Horrors that most of us can’t imagine are daily occupational hazards for police officers, firefighters, paramedics, and other first responders.
First responders spend their lives helping people, but they sometimes struggle to seek help themselves.

Detective Sgt. Matt Lindemeyer investigates crimes against children, an inherently stressful line of work. He also remembers a suicide he witnessed early in his career.

“Unfortunately she put the gun to her chin and she made the comment, ‘I’ve been wanting to do this ever since I was 14,’” said Lindemeyer.

Horrors that most of us can’t imagine are daily occupational hazards for police officers, firefighters, paramedics, and other first responders. In the worst of circumstances first responders help everyday people in need, sometime heroically. But it turns that helping others often hurts the first responder.

“It can affect your mind. It can affect your heart, it can affect your soul, affect your relationships, marriages, how you treat the community,” said Kansas City police captain Darren Ivey. 

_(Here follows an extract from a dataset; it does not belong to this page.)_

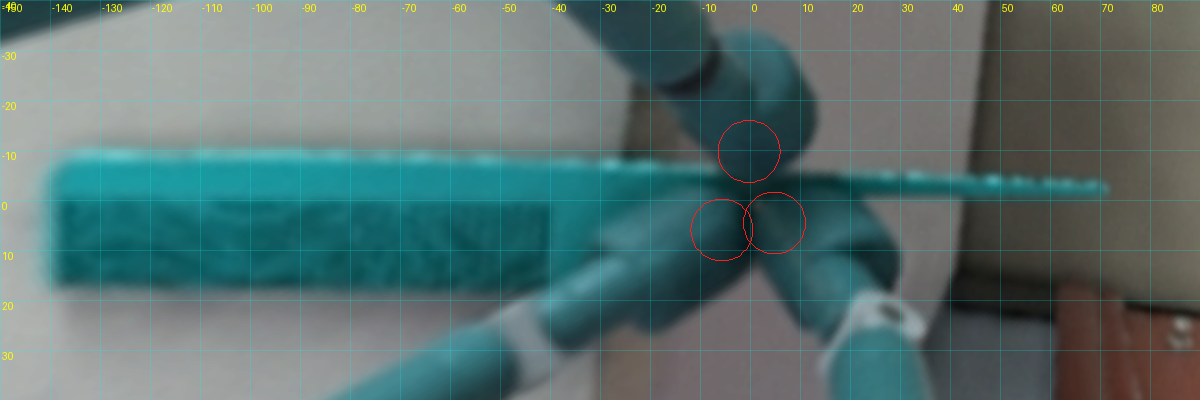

Captain Ivey is one of the trainers for a program called Building Resilience: Surviving Secondary Trauma For First Responders. The program is open to law enforcement, firefighters, paramedics and emergency medical technicians, juvenile officers, and prosecutors. Ivey spent three days in St. Louis training first responders to recognize the physical and emotional toll of their professions and emphasize the importance of seeking professional help. 

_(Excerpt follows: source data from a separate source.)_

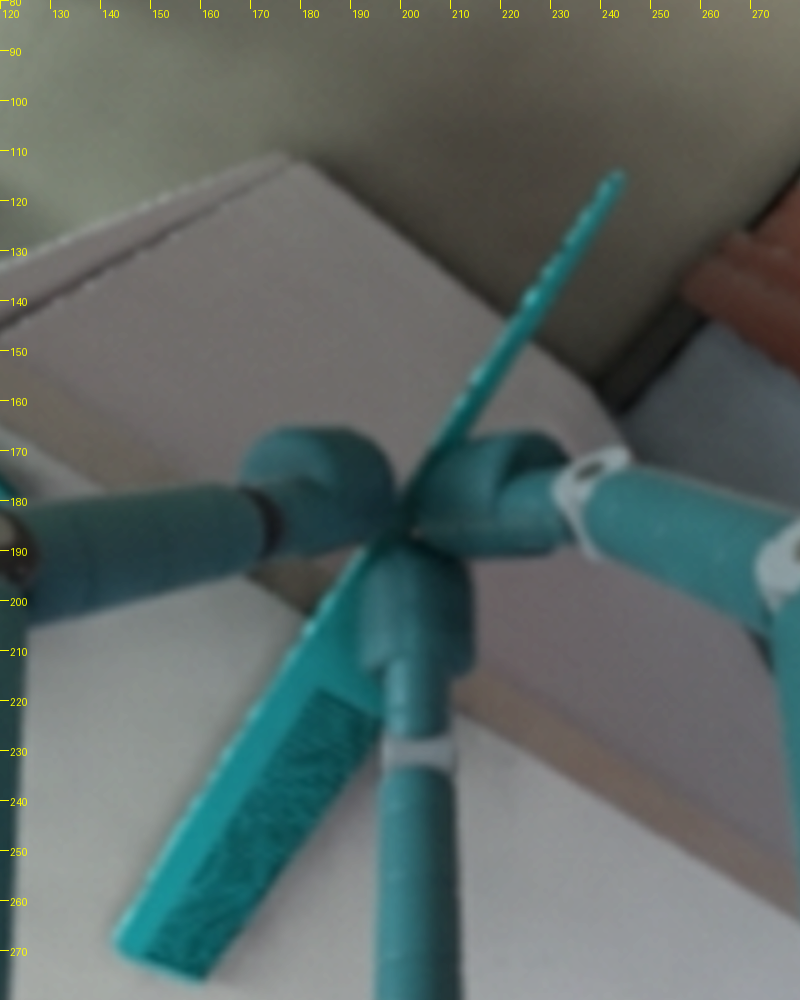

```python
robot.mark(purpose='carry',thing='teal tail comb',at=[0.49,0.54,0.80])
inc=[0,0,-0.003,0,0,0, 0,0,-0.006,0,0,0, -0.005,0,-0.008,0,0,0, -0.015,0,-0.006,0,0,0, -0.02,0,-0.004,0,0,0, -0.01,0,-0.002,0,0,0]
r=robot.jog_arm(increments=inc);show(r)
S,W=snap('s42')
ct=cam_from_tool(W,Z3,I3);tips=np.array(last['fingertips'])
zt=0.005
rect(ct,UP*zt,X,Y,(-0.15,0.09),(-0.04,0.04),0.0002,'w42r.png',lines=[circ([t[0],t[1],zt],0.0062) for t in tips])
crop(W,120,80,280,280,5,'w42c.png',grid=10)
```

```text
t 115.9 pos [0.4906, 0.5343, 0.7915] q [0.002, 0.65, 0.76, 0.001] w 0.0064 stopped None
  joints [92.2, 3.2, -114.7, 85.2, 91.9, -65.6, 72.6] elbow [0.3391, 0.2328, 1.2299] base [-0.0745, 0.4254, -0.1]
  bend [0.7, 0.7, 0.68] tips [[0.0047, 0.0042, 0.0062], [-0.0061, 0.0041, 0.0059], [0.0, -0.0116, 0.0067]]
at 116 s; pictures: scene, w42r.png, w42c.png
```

“Anybody who’s in a helping profession has grown up in a culture of not asking for help,” said Ivey. “Suck it up. Don’t ask for help. Put your feelings aside. Throw a little dirt on it and get back to work. The ones who run towards the gunfire are the ones who are going to run away from the doctors.”

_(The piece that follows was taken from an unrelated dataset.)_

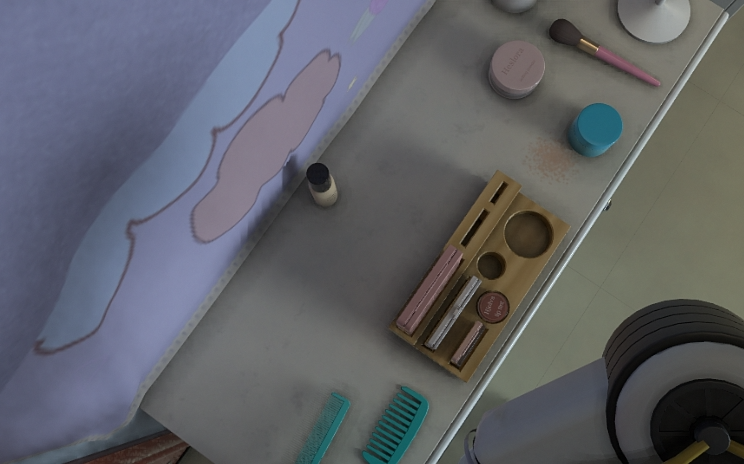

'First to respond, last to seek help' is a phrase often associated with first responders because they don’t want to be viewed as weak. That’s why Ivey said the goal of Building Resilience is to change the first responder culture.

“I really think I’m starting to see a tipping point. More people are asking for help,” said Ivey.

Lindemeyer agrees.

“Society is changing. It’s becoming more acceptable for people to show that they’re vulnerable because we are human and it's OK seek seek help to work through it,” said Lindemeyer.